At this point, two senior members of the House, Hon. Said Musa (PUP) and Hon. Michael Finnegan, tried to get the Speaker to reconsider his position and for he and Espat to act civil to each other, but to no avail.
Hon. Espat attempted to apologize, but the Speaker did not want to hear it.
Hon. Espat began his attempted apology by saying, “Mister Speaker…”
Speaker Peyrefitte interrupted the attempt by saying, “Member for Cayo South, I do not want to hear you.”
“Mister Speaker, then I will not withdraw my statement; then it is a fact,” Hon. Espat then declared.
Hon. Elrington then volunteered to carry out the Speaker’s request and presented the motion for suspension of Espat, and Hon. Espat was named, but for how long he has been suspended, it is not yet known.
The suspension of Hon. Espat, however, has been commented on by the former PUP Senator Lisa Shoman, an attorney, who wrote on her Facebook page, “This is what Julius Espat was accusing the Speaker of yesterday, with his inflammatory language — accusing that worthy of being paid to ‘block’ him. But does the accusation rise to the penalty of suspension or naming?
“Suspending a member is a serious matter. Section 44(3) states, ‘The Speaker or the Chairman shall order any Member to withdraw immediately from the House during the remainder of the day’s sitting and may direct such steps to be taken, as are required to enforce such order— (a) (b) where the conduct of such Member is grossly disorderly; or where such Member has used objectionable, abusive, insulting or offensive words or language or un-parliamentary expressions, and, on being called to order, has refused to withdraw such words or language or expressions, and has not offered an apology for the use thereof to the satisfaction of the House.
“We all watched the conduct of Hon. Espat in the House Chamber. He may have used objectionable language, but he did offer to withdraw and apologize, but the Speaker stated clearly that the Member would NOT be heard.”
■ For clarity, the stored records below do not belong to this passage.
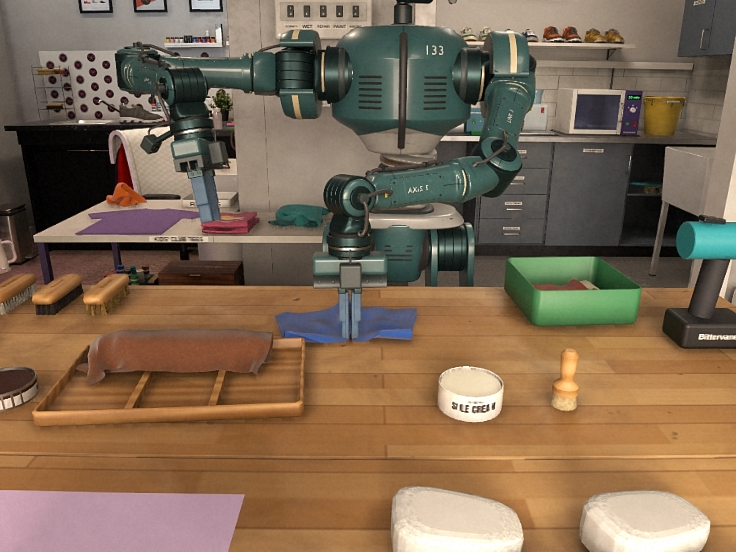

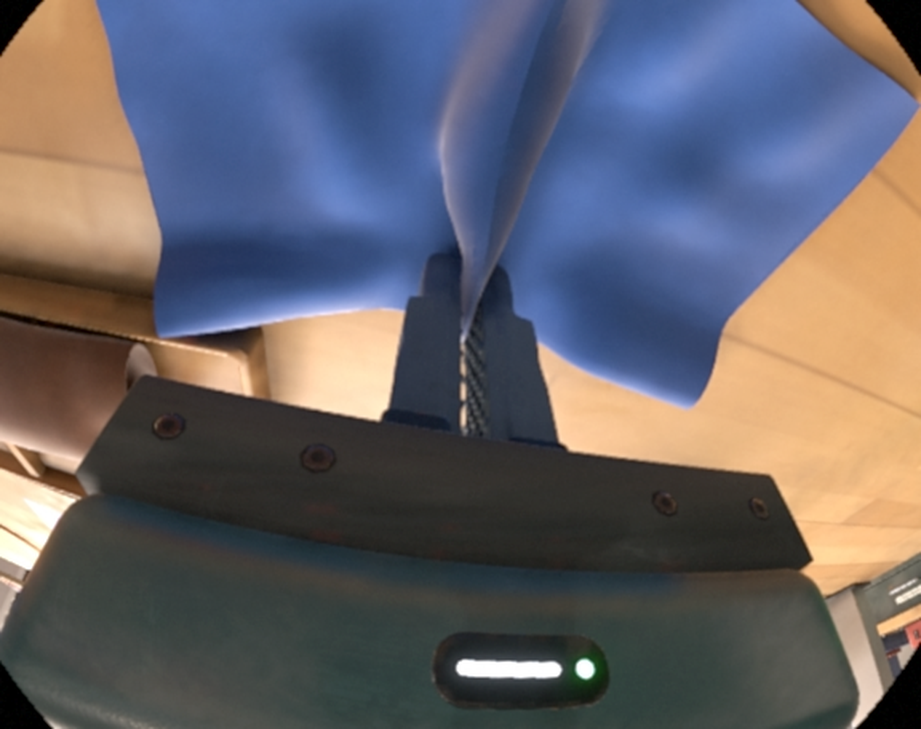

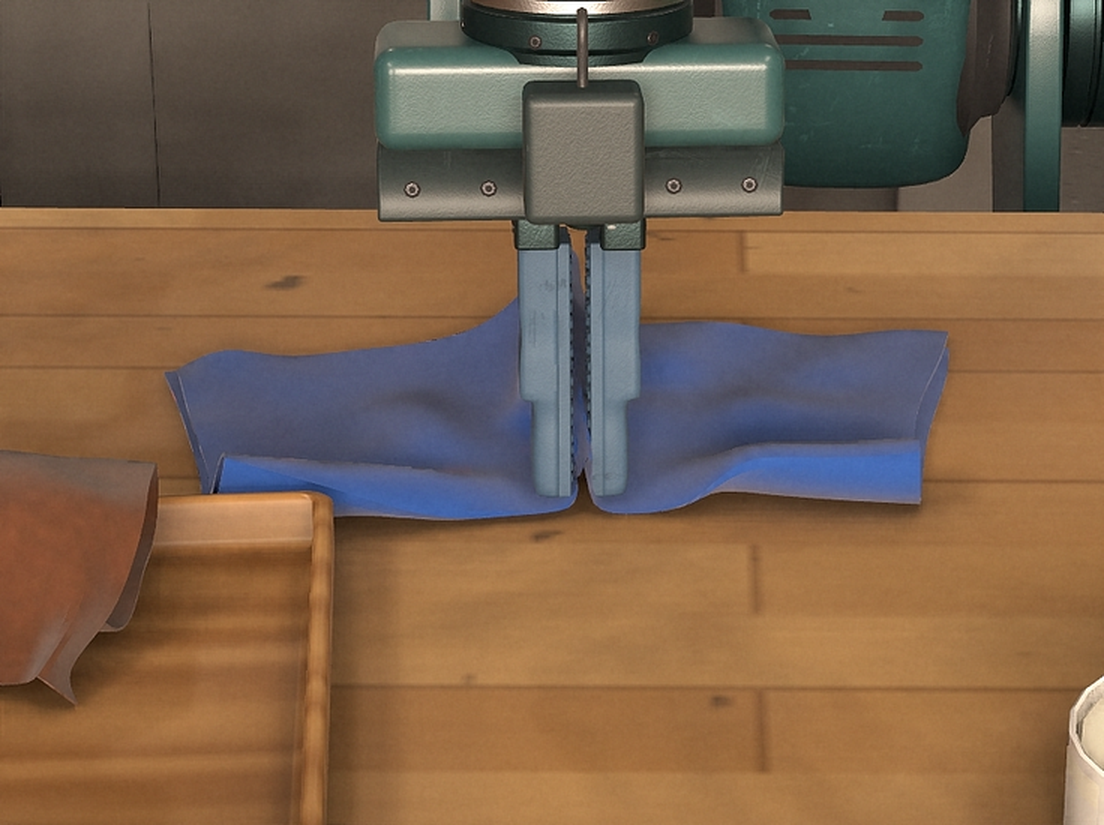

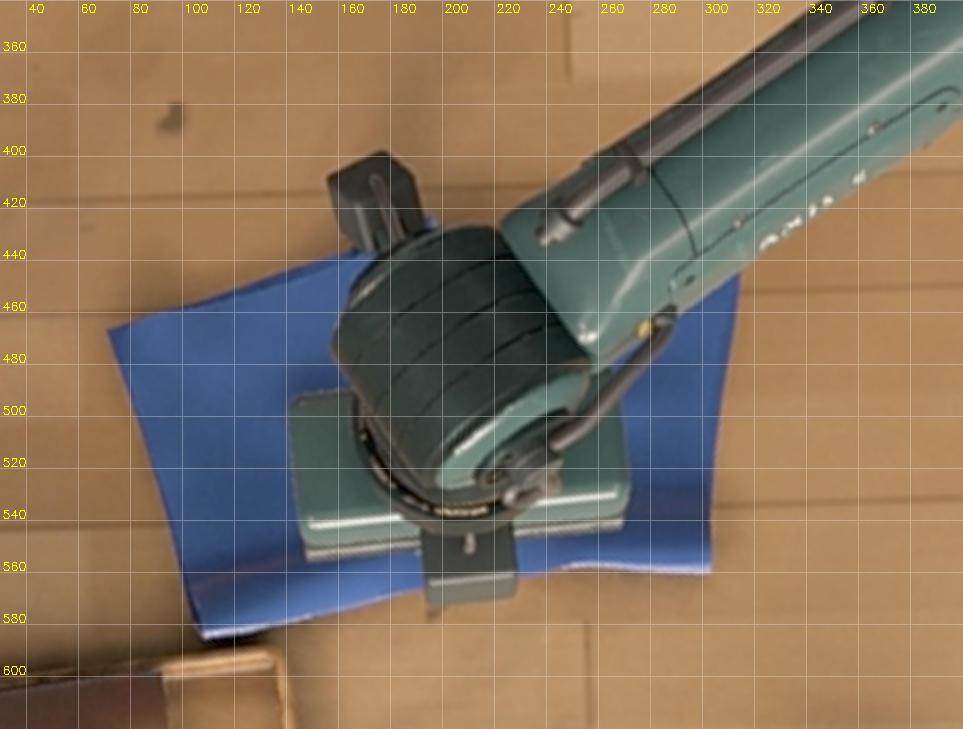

“Instead, the Speaker point-blank refused to hear Espat, and begged for several minutes for a Minister to ‘name’ Espat and then for a motion to suspend him,” Shoman further wrote.
“The bar is high on suspension or naming, both of which are extreme measures, since both muzzle the guaranteed freedom of speech of a Parliamentarian.
“Read the standing orders. The statement of Julius, no matter if it WAS rude, did NOT rise to the level of naming OR suspension,” Shoman opined.
Before police dragged out Espat, they attempted to muzzle the media by chasing out, and in some cases, manhandling media personnel (including 7News’ Jules Vasquez) from out of the House of Representatives. The objective clearly was to prevent the recording of video footage by the media of Espat’s forcible removal.